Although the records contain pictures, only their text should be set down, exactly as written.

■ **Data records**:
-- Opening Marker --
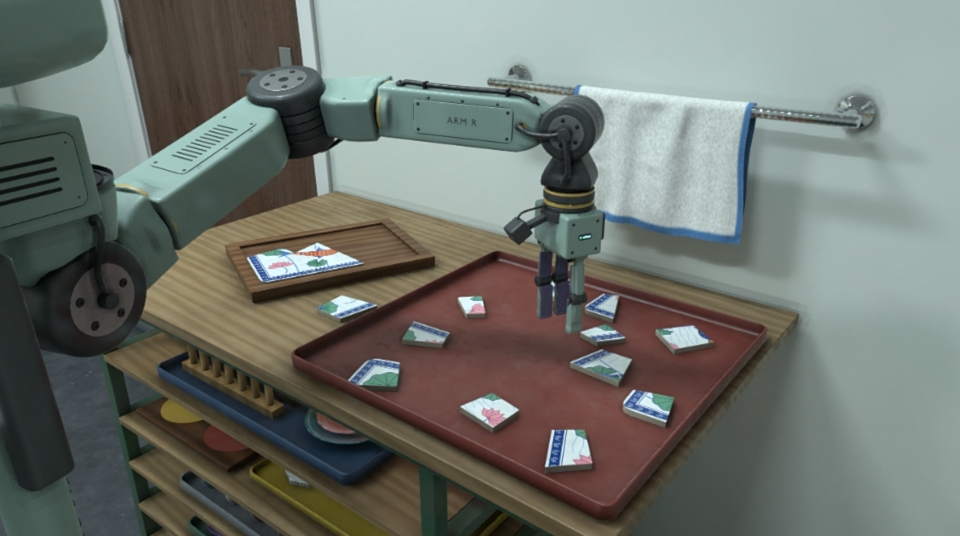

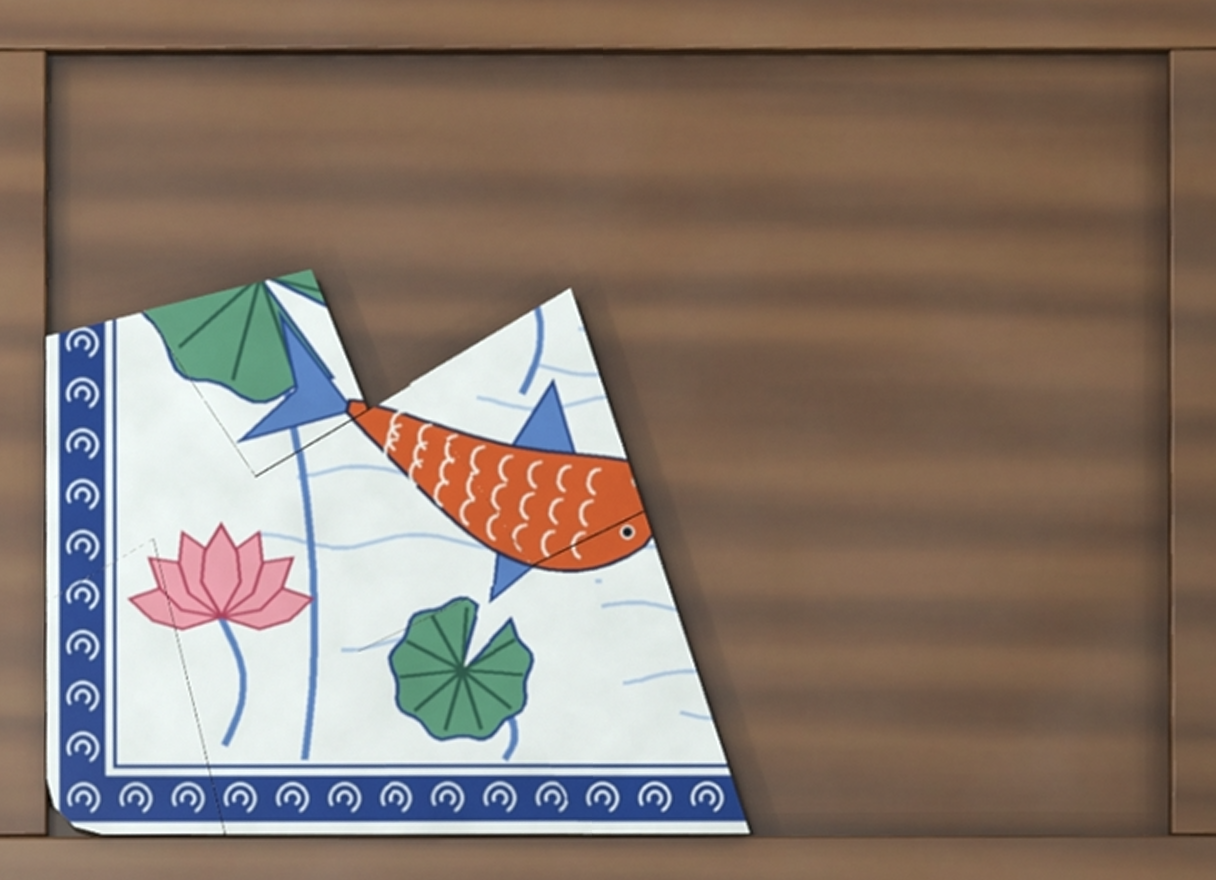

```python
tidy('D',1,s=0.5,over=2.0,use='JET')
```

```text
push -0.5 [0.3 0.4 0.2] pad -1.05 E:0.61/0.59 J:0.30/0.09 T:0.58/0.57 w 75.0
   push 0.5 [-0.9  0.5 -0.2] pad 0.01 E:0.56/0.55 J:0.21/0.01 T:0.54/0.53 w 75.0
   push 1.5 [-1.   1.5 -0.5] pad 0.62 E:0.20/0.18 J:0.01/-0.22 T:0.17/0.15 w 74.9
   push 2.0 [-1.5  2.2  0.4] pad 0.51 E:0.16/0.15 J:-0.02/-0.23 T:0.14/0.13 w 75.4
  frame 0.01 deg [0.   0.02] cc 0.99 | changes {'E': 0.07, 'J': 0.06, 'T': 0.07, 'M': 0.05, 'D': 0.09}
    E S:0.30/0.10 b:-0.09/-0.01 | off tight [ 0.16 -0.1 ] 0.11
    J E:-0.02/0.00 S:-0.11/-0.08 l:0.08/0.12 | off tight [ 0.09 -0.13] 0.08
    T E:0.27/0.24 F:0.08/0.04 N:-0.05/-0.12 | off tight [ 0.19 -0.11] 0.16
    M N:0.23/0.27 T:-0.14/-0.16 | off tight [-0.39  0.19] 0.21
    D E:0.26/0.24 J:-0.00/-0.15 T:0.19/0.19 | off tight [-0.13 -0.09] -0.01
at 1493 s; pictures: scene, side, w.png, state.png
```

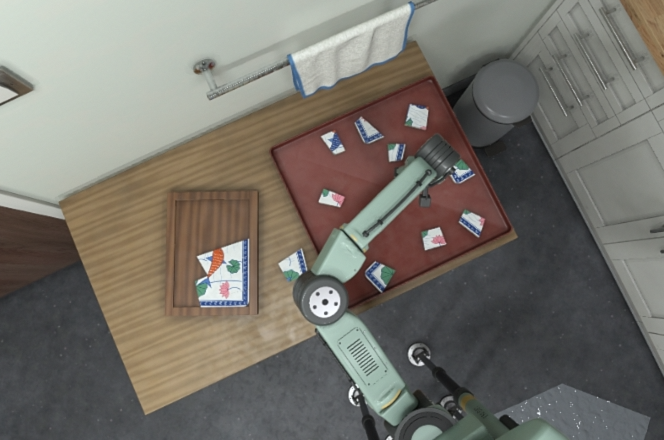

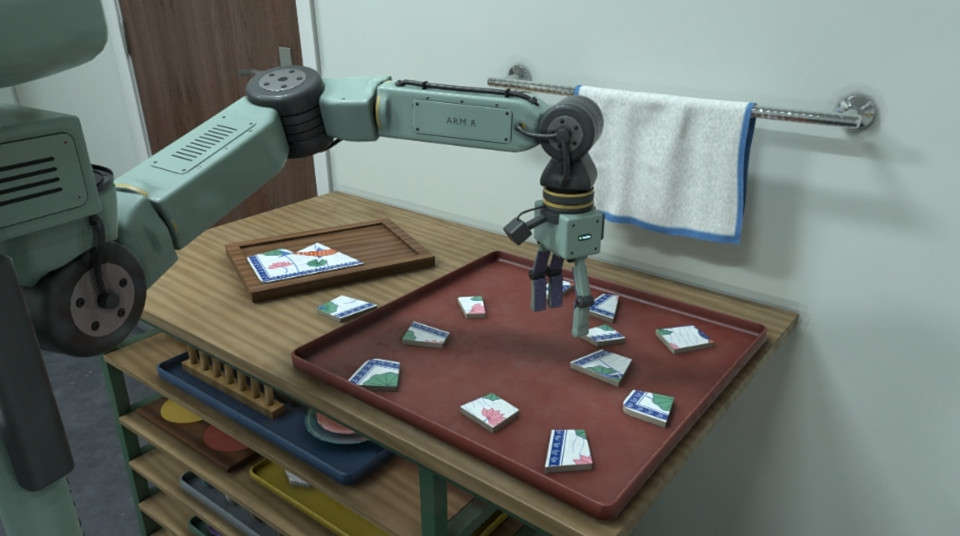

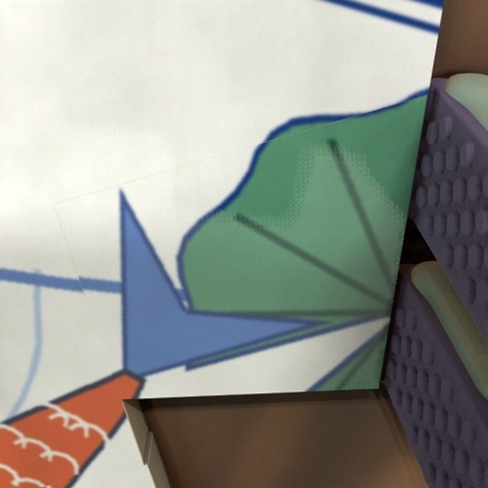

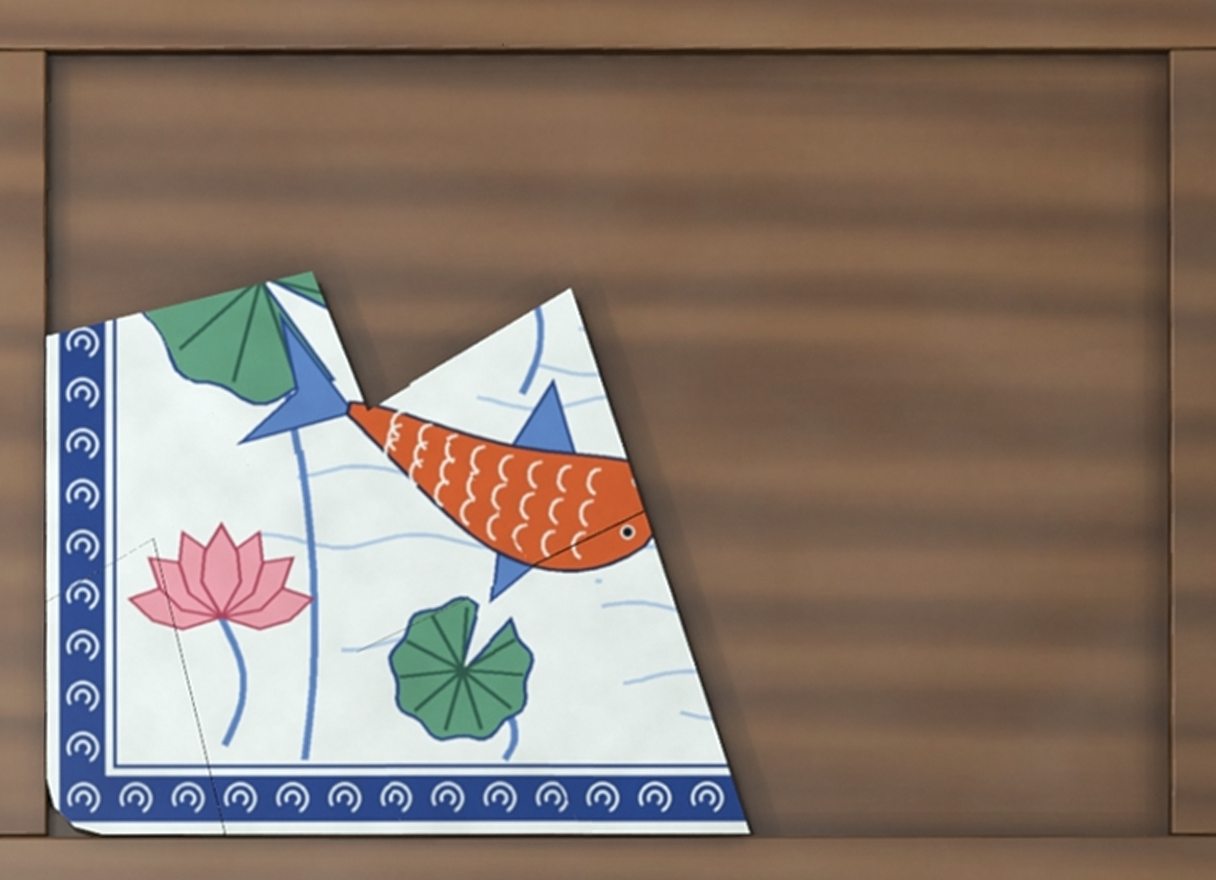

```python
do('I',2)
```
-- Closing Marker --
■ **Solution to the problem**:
```python
tidy('D',1,s=0.5,over=2.0,use='JET')
```

```text
push -0.5 [0.3 0.4 0.2] pad -1.05 E:0.61/0.59 J:0.30/0.09 T:0.58/0.57 w 75.0
   push 0.5 [-0.9  0.5 -0.2] pad 0.01 E:0.56/0.55 J:0.21/0.01 T:0.54/0.53 w 75.0
   push 1.5 [-1.   1.5 -0.5] pad 0.62 E:0.20/0.18 J:0.01/-0.22 T:0.17/0.15 w 74.9
   push 2.0 [-1.5  2.2  0.4] pad 0.51 E:0.16/0.15 J:-0.02/-0.23 T:0.14/0.13 w 75.4
  frame 0.01 deg [0.   0.02] cc 0.99 | changes {'E': 0.07, 'J': 0.06, 'T': 0.07, 'M': 0.05, 'D': 0.09}
    E S:0.30/0.10 b:-0.09/-0.01 | off tight [ 0.16 -0.1 ] 0.11
    J E:-0.02/0.00 S:-0.11/-0.08 l:0.08/0.12 | off tight [ 0.09 -0.13] 0.08
    T E:0.27/0.24 F:0.08/0.04 N:-0.05/-0.12 | off tight [ 0.19 -0.11] 0.16
    M N:0.23/0.27 T:-0.14/-0.16 | off tight [-0.39  0.19] 0.21
    D E:0.26/0.24 J:-0.00/-0.15 T:0.19/0.19 | off tight [-0.13 -0.09] -0.01
at 1493 s; pictures: scene, side, w.png, state.png
```





```python
do('I',2)
```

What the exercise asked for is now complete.